The principal algorithms of particle-in-cell (PIC) simulation have been well established [1], [2], [3] and extensively used for several decades in many kinds of plasma researches and applications, such as plasma focus and Z-pinch [4], [5], laser inertial confinement fusion (ICF) [6], [7], laser plasma interaction [7], [8], [9], as well as high-power microwave generation [10], just to name a few. The PIC simulations can provide with insights and information which could not be obtained in magnetohydrodynamic simulations and related experiments.

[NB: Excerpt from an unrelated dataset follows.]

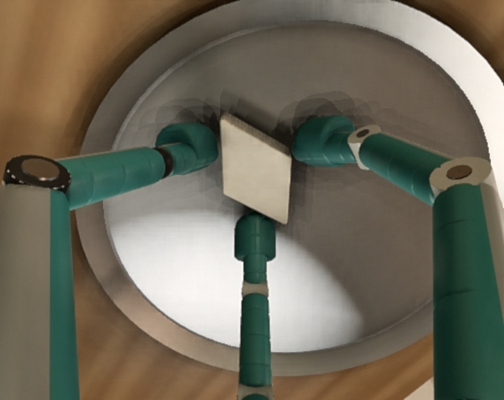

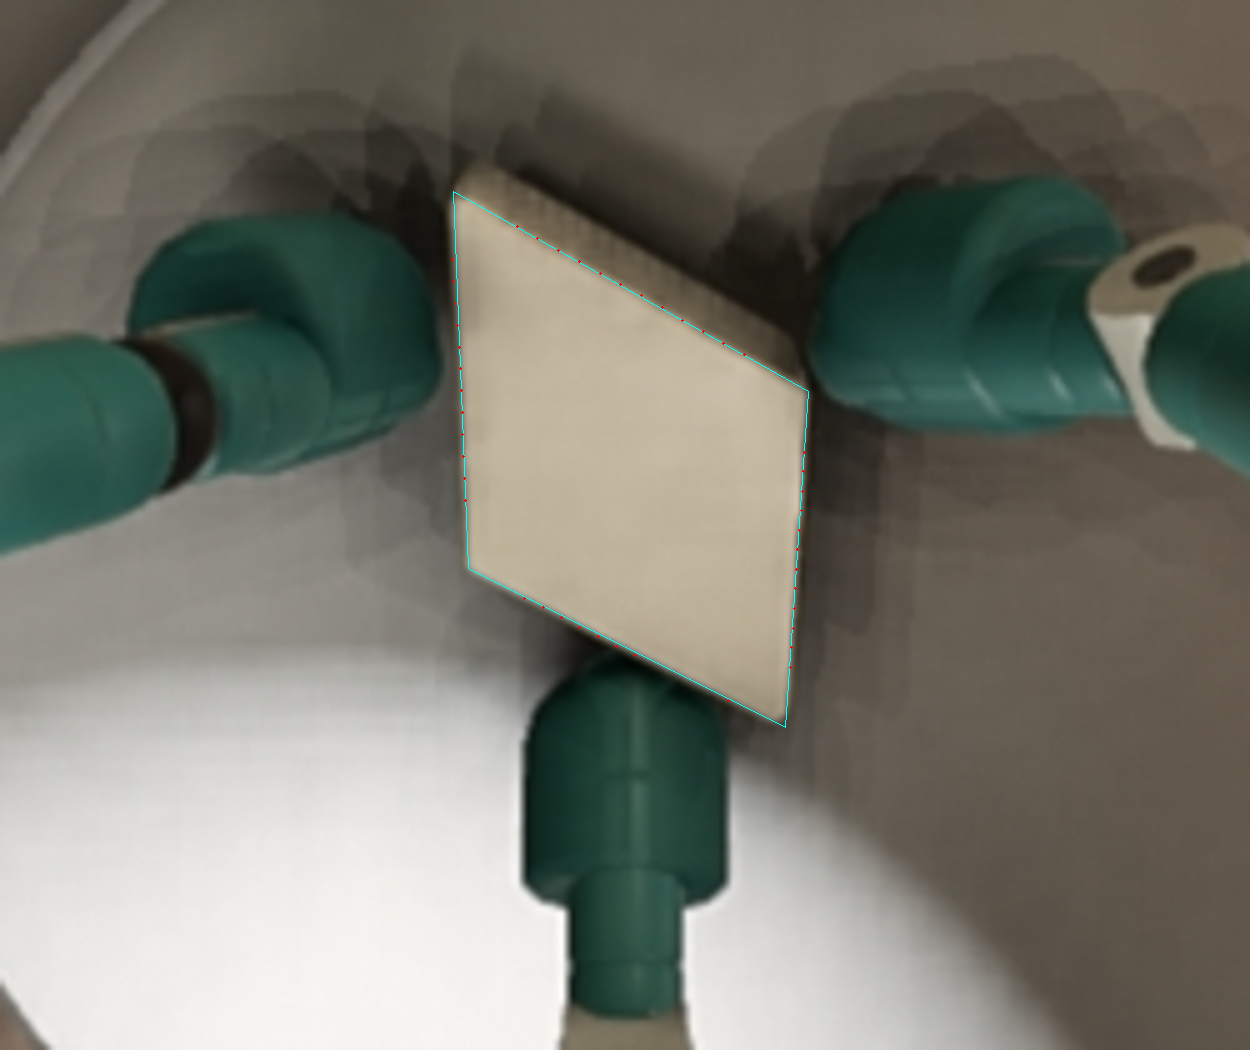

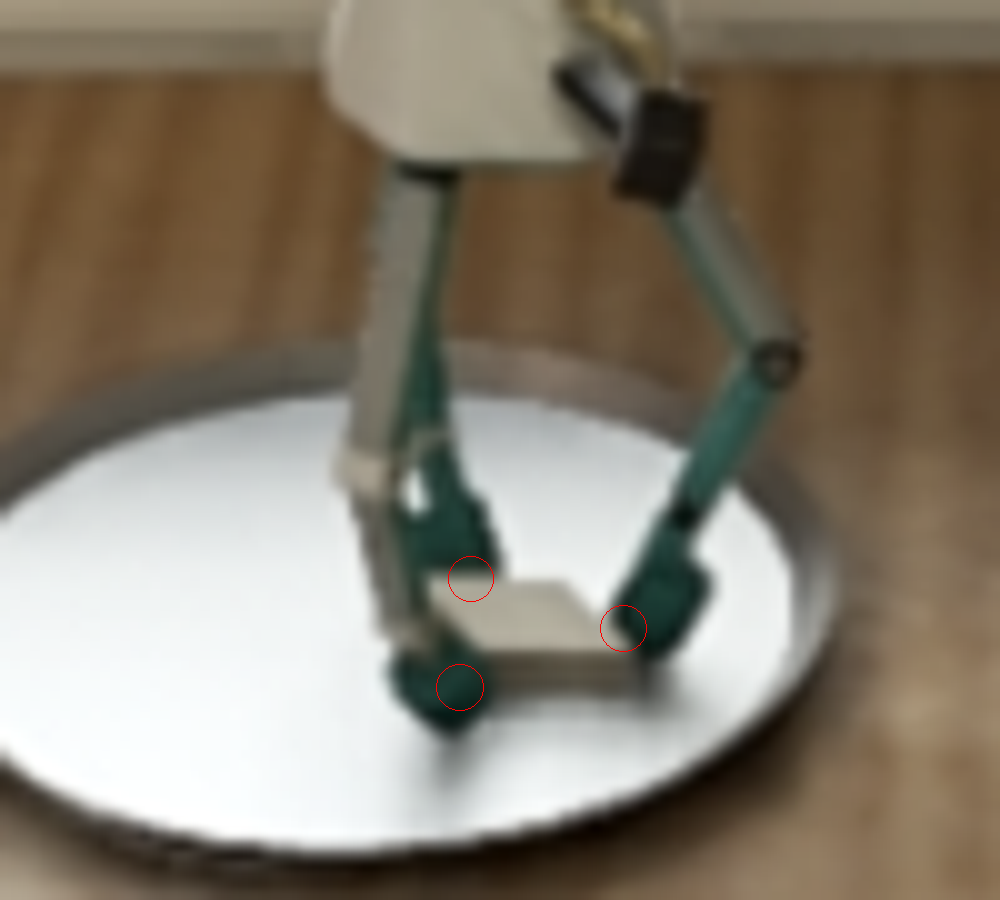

In the traditional procedure of PIC simulation, the electromagnetic fields are advanced by solving the curl equations (i.e. electromagnetic induction equation and Ampere’s law with displacement current). That possibly results in the obtained electric field not to satisfy adequately the Poisson equation, and even in the spurious modes with secular growth. Of course, this problem can be solved by means of repeatedly solving Poisson equation to find a correction to the obtained electric field. However, that will spend much more computer resource and make the program parallelization difficult due to the global character of divergence equations ($\nabla \cdot \overrightarrow{E}=4\pi \rho$ and $\nabla \cdot \overrightarrow{B}=0$) for their solution. Fortunately, one can readily check that $\nabla \cdot \overrightarrow{E}=4\pi \rho$ will always be true if the initial electric field satisfies the Poisson equation and the current continuity equation

$$\frac{\partial \rho }{\partial t}+\nabla \cdot \overrightarrow{\mathrm{J}}=0,$$

where $\rho$ is charge density and $\overrightarrow{J}$ is current density, is maintained to be true during the simulation. One can also check that $\nabla \cdot \overrightarrow{B}$ will remain to be zero if it is same initially. Therefore, the traditional method for advancing the fields in the PIC simulation will be possibly valid after the divergence equations are imposed only as the initial conditions [11].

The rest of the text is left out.